Cinq jours après la mort de Simone Veil, l'association anti-avortement Les Survivants a activé, mercredi, un site appelé simoneveil.com. Un site apparu moins de deux heures après l'hommage national rendu à l'ex-ministre de la Santé, porteuse, en 1974, de la loi dépénalisant le recours à l'interruption volontaire de grossesse (IVG). Selon Le Parisien, le collectif a déposé le nom de domaine en septembre 2016, du vivant de Simone Veil et a attendu la mort de l'ancienne femme politique pour l'activer.

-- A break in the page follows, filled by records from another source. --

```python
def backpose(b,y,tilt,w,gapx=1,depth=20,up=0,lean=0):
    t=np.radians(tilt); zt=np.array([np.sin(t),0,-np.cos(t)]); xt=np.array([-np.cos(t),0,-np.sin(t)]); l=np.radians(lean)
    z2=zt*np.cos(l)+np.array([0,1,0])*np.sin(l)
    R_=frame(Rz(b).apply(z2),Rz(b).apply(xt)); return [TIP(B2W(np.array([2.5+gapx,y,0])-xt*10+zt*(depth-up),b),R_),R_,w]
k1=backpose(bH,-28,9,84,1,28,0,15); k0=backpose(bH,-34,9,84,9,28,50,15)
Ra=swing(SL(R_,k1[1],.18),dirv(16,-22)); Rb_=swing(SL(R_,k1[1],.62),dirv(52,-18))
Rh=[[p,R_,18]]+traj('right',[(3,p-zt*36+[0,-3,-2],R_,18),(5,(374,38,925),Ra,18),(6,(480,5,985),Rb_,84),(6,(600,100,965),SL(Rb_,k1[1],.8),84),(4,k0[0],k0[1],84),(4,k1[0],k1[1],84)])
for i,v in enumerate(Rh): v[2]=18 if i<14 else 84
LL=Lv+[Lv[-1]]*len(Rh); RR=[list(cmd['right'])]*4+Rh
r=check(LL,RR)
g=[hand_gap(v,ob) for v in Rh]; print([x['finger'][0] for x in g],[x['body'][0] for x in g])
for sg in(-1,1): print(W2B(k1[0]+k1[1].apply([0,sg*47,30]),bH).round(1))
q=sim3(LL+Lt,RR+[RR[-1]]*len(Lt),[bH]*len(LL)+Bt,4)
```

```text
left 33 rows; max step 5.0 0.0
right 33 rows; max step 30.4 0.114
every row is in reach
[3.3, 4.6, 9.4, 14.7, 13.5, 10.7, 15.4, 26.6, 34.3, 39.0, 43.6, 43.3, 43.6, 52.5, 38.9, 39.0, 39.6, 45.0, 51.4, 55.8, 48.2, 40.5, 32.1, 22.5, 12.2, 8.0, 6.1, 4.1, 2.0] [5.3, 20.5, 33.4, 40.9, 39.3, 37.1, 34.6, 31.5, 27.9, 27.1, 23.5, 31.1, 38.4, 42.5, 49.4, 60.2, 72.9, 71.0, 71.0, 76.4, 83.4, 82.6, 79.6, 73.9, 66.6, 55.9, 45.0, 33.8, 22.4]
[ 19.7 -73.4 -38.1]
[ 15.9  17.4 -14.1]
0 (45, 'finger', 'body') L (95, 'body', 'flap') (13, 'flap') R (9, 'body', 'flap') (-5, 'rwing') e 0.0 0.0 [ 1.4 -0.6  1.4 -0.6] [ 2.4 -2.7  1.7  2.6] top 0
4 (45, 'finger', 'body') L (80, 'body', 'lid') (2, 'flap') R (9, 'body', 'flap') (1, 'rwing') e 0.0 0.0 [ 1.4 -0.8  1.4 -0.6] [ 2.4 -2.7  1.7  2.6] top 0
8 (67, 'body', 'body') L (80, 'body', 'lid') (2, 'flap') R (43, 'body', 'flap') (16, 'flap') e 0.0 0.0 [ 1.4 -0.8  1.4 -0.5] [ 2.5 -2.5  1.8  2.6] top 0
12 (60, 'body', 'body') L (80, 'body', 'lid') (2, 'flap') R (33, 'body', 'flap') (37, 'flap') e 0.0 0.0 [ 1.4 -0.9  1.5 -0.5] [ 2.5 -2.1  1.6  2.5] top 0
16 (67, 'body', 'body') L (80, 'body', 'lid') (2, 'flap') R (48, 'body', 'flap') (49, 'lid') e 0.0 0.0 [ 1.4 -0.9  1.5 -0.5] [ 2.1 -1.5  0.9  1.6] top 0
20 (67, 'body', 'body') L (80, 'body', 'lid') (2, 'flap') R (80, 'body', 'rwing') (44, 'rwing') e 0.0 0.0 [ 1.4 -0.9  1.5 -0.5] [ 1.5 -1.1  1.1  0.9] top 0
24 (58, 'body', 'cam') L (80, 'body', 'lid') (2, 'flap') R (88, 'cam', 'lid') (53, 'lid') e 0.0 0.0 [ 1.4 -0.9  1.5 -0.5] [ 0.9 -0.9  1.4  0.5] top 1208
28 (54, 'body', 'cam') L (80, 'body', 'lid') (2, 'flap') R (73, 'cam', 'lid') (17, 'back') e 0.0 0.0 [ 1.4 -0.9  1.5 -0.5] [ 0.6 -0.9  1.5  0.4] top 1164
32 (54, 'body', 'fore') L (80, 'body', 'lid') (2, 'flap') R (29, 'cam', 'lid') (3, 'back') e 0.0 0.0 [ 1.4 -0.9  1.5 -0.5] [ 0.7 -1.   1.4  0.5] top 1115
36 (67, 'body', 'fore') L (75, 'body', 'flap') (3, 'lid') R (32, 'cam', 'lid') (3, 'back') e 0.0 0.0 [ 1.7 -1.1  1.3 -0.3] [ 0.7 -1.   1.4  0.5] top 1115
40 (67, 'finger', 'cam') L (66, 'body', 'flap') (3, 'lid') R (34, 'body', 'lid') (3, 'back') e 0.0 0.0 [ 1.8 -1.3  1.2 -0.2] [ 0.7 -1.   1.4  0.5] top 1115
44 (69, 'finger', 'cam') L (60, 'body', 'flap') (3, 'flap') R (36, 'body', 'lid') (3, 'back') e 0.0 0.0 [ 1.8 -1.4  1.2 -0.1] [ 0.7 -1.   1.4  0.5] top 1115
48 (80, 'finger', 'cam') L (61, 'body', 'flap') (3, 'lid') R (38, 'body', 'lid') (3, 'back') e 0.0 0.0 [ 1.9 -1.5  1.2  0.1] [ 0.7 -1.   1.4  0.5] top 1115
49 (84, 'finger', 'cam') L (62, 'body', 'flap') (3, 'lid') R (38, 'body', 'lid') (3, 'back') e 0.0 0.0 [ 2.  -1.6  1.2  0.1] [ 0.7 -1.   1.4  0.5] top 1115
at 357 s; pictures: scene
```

Simone Veil ,"une femme trahie". L'association a mis en ligne un webdoc intitulé Forever qui s'attache à délivrer "la vérité sur Simone Veil", dépeignant ainsi une "femme trahie dans ses intentions", "puisque sa loi n’existe plus tant elle a été modifiée et parce que la légalisation de l’avortement n’a pas amélioré la santé des femmes bien au contraire", relève StreetPress. En septembre dernier, le site publiait d'ailleurs un portrait du responsable des Survivants, Émile Duport, chef de file des militants anti-IVG. StreetPress rappelle aussi que depuis des années, l'association livre une "guérilla numérique" contre le Planning familial, conduisant notamment l'ancienne ministre des Familles, de l'Enfance et des Droits des femmes Marisol Touraine, à faire voter le délit d'entrave numérique à l'avortement.  

Une récupération dénoncée sur Twitter. Considérée comme nauséabonde, cette récupération de la mémoire de Simone Veil, dont Emmanuel Macron a annoncé l'entrée au Panthéon, a largement été dénoncée mercredi sur les réseaux sociaux.







"On espère que sa famille ne sera pas blessée". Au Parisien, Émile Duport se félicite d'un "troll magistral", précisant que l'image de l'ex-déportée a été partagée plus de 50.000 fois sur les réseaux sociaux. "On avait d'abord pensé l'interviewer, mais on savait qu'elle était souffrante et on ne voulait pas instrumentaliser une personne âgée", explique-t-il. "On s'est alors lancés dans ce projet et on a attendu sa mort pour lancer un premier visuel hommage sur les réseaux sociaux". Interrogé sur la pertinence du nom de domaine choisi pour le site, Émile Duport se justifie : "Elle était au centre des débats de son vivant, il n'y a aucune raison qu'elle ne le soit pas après sa mort". "Comme sa personne et sa loi ont été utilisées par certaines personnes, on sait que l'on va être accusés nous-mêmes de l'instrumentaliser. Nous, on espère que sa famille ne sera pas blessée".